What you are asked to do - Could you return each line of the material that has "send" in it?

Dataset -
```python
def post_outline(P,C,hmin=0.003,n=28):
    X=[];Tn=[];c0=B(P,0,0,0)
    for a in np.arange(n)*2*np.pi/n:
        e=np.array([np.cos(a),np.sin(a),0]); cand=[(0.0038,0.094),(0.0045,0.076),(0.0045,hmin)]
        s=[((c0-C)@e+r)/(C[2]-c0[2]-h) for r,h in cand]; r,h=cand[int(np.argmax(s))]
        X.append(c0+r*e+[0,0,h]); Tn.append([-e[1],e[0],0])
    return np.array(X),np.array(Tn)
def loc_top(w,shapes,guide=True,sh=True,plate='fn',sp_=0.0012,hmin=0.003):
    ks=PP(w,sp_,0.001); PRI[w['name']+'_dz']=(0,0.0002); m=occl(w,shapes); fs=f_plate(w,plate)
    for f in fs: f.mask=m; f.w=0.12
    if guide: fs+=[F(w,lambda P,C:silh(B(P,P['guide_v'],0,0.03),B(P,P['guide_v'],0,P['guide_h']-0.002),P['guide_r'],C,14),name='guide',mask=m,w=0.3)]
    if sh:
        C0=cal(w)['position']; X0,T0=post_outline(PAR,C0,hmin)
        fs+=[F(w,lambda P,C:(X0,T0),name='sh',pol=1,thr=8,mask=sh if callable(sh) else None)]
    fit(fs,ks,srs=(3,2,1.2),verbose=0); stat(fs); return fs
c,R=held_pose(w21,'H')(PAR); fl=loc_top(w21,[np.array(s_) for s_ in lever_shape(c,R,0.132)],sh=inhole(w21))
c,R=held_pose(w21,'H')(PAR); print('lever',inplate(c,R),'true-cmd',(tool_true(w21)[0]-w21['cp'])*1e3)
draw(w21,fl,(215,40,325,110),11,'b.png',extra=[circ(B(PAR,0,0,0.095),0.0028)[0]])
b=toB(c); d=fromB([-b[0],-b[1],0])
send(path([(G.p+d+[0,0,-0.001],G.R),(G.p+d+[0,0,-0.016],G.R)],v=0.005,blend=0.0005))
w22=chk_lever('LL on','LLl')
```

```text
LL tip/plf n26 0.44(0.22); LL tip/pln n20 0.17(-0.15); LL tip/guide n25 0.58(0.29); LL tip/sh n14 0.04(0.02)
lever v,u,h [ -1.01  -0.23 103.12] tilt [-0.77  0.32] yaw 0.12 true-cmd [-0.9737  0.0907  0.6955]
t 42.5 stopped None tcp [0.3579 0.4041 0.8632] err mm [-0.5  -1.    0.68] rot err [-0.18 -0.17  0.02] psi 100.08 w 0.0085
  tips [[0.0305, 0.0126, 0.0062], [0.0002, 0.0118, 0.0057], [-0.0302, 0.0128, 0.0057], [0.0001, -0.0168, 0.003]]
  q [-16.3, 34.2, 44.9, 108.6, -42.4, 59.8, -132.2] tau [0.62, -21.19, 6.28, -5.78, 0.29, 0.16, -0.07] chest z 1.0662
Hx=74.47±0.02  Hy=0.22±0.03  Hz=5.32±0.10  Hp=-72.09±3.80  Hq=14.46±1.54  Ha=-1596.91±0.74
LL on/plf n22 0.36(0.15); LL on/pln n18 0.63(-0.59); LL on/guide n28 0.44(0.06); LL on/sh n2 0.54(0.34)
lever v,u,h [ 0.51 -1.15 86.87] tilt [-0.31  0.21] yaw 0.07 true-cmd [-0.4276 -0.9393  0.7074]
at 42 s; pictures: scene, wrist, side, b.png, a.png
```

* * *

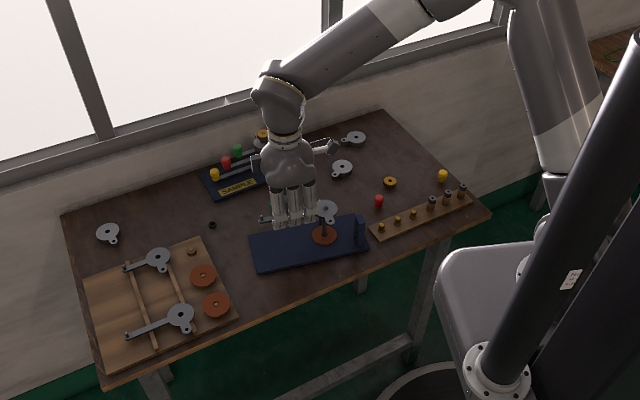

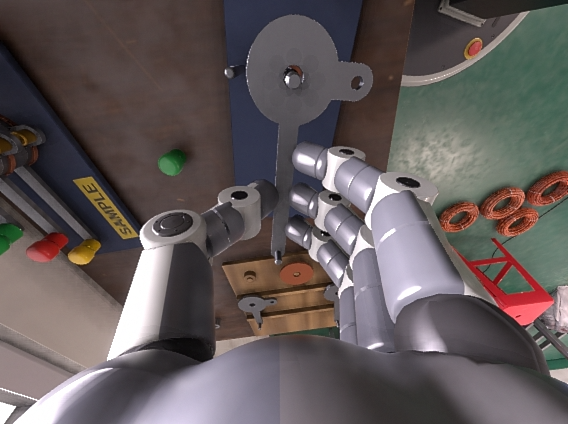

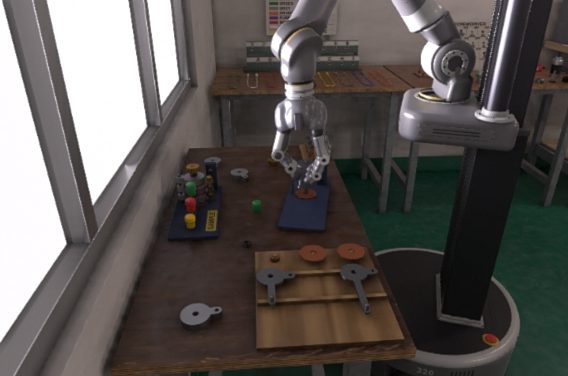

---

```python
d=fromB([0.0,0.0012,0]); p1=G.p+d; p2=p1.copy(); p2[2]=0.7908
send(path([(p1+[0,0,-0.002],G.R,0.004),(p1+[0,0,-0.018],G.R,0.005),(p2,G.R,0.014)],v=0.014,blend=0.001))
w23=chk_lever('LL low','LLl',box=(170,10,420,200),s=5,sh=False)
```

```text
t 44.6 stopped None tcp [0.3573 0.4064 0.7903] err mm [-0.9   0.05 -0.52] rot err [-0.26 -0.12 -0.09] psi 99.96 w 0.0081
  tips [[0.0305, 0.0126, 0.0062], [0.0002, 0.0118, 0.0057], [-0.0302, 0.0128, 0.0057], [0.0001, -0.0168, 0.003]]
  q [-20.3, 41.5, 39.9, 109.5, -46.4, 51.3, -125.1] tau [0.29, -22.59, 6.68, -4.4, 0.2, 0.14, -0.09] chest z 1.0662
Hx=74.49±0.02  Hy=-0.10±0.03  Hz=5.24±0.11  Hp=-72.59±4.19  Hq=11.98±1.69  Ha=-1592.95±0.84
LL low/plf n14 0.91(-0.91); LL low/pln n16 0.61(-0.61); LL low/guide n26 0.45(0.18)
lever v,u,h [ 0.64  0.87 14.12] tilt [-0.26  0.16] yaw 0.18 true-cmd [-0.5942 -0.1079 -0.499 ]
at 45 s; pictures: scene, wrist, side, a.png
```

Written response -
send(path([(G.p+d+[0,0,-0.001],G.R),(G.p+d+[0,0,-0.016],G.R)],v=0.005,blend=0.0005))
send(path([(p1+[0,0,-0.002],G.R,0.004),(p1+[0,0,-0.018],G.R,0.005),(p2,G.R,0.014)],v=0.014,blend=0.001))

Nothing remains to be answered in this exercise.